In this case, Epic previously argued that certain of Apple’s business practices-namely, restricting app distribution on Apple devices to the App Store and requiring that in-app purchases on Apple devices use Apple’s in-app payment process (IAP)-are unlawful under the rule of reason. As relief, Epic sought “a pathway for developers to bypass Apple’s 30% commission” on in-app purchases. Epic Games, 67 F.4th at 970.
This Court rejected Epic’s arguments. At step two of the rule-of reason analysis, this Court determined that “Apple offered non- pretextual, legally cognizable procompetitive rationales for its app distribution and IAP restrictions.” Id. at 985. Specifically, those restrictions “‘improve device security and user privacy-thereby enhancing consumer appeal”; and they ensure that Apple can “be compensated” for its immense “IP investment.” Id. at 986. And at step three, this Court affirmed the district court’s finding “that Epic failed to prove the existence of substantially less restrictive alternatives” that would “achieve Apple’s procompetitive rationales.” Id. at 990.
To be sure, this Court also affirmed the district court’s finding that Apple’s anti-steering provision-under which app developers were generally barred from communicating outside-app payment methods violated California’s UCL, which sweeps beyond federal antitrust law to prohibit any “unfair” business practice. Cal. Bus. & Prof. Code§ 17200; see Epic Games, 67 F.4th at 999-1000. Specifically, this Court predicted that California courts would find Apple’s anti-steering provision to be unfair under the UCL because it could “decrease [consumer] information.” Id. at 1000-01 (alteration in original). But that liability finding produced only a limited injunction barring “Apple from prohibiting developers [from] includ[ing] in their Apps and their metadata buttons, external links, or other calls to action that direct customers to purchasing mechanisms, in addition to IAP.” Epic Games, 559 F. Supp. 3d at 1058. That targeted injunction, which the district court itself described as a “measured remedy,” id. at 1068—69, said nothing about other essential restrictions that Apple employs to protect the IAP’s integrity. Nor did it reference in any way, much less eradicate, Apple’s freedom to charge developers a commission. In fact, the district court’s original decision referenced commissions with approval, explaining that they prevent developers from exploiting “Apple’s innovation and intellectual property free of charge.” Id. at 1042 n.617.

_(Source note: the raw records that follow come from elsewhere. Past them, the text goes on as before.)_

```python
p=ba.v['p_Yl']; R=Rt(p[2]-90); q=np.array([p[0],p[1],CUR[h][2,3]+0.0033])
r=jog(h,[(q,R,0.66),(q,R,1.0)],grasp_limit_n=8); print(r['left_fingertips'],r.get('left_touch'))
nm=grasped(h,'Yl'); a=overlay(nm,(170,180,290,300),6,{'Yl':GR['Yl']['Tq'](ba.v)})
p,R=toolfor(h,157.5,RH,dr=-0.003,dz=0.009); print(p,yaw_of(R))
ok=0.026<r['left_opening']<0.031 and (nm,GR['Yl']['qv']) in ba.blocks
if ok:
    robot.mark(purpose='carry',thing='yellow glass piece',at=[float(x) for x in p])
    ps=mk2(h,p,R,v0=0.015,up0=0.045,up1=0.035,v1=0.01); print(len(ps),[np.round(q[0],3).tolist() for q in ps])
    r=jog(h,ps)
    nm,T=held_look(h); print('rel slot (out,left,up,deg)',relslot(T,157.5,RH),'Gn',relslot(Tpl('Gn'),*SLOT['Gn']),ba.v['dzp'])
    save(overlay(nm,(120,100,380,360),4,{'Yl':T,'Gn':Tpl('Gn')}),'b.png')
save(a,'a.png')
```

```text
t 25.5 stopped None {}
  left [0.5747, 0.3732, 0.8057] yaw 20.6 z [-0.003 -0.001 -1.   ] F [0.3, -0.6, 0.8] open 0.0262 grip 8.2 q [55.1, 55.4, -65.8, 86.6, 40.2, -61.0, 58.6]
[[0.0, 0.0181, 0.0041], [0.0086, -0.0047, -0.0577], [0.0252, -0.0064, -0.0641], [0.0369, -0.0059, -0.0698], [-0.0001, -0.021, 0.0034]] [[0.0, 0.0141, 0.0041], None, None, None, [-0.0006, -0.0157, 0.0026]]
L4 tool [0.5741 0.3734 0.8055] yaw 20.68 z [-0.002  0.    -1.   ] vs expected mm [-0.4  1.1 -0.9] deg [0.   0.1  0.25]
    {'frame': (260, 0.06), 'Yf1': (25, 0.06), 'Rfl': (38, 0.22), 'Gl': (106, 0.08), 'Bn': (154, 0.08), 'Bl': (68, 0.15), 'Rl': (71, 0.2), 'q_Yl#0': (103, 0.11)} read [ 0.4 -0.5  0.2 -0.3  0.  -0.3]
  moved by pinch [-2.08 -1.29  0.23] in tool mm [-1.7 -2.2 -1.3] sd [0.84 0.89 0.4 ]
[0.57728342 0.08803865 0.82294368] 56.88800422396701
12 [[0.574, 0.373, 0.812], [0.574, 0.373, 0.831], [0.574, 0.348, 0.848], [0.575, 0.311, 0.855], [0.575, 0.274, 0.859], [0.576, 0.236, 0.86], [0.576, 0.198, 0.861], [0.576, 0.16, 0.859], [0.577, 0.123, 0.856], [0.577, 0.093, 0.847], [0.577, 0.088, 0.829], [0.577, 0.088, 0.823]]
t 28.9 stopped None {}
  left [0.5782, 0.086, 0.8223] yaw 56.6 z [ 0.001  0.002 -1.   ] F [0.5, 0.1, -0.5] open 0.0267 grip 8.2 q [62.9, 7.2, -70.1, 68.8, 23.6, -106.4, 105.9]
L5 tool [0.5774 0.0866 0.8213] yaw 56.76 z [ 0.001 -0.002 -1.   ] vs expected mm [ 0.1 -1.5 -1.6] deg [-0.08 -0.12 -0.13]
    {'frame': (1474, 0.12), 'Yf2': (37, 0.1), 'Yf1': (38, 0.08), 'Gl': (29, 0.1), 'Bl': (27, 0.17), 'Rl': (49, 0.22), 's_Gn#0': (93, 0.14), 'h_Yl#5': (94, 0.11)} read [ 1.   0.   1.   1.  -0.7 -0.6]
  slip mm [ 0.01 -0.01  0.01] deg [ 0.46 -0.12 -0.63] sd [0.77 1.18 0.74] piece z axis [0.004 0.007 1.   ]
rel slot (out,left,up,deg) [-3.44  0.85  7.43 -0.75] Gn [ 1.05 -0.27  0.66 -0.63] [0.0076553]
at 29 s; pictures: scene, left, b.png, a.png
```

The district court’s recent decision nonetheless contends that Apple somehow defied its prior injunction by, among other things, “select[ing] a 3% discount on its 30% IAP commission that it knew was anticompetitive.” Epic Games, 2025 WL 1260190, at *36. That description misapprehends this Court’s prior decision. It is true that at step one of the rule-of-reason analysis, this Court found no clear error in the district court’s decision to credit “Epic’s evidence of supracompetitive pricing.” Epic Games, 67 F.4th at 984. But this Court then specifically determined that Apple’s conduct-including its 30% commission rate on in-app purchases-was lawful under the rule of reason. Id. at 985-86. To eliminate a discounted 27% commission on outside-app purchases and impose a zero-dollar requirement makes little sense when a 30% commission on in-app purchases was already deemed lawful.
B. The District Court’s Order Unjustifiably Bars Business Practices that Have Never Been Deemed Unlawful
In response to the district court’s original injunction, Apple eliminated its anti-steering provision, which had prevented app developers from steering customers toward outside-app purchases. Apple implemented a new framework under which developers could include buttons, links, and other calls to action steering users to purchase alternatives outside the app, so long as the content did not disparage IAP or appear “on any page that is part of an in-app flow to merchandise or initiate a purchase using in-app purchase.” 4-ER-760. In other words, developers could steer users anywhere they wanted, so long as they did not divert customers who were en route to making an in-app purchase. Under the new framework, if a user taps on a link, continues to the developer’s website, and completes the transaction within the next seven days, Apple receives a 27% commission. 4-ER-762.
Using the form of a contempt order, the district court granted a new, punitive injunction barring these new business practices. As noted above, the order prohibits Apple from “[i]mposing any commission or any fee on purchases that consumers make outside an app.” Epic Games, 2025 WL 1260190, at *45. And it further prohibits Apple from “[r]estricting or conditioning developers’ style, language, formatting, quantity, flow or placement of links for purchases outside an app.” Id. In other words, developers can now divert users from anywhere inside an app to anywhere they choose outside the app, and Apple can receive no compensation whatsoever.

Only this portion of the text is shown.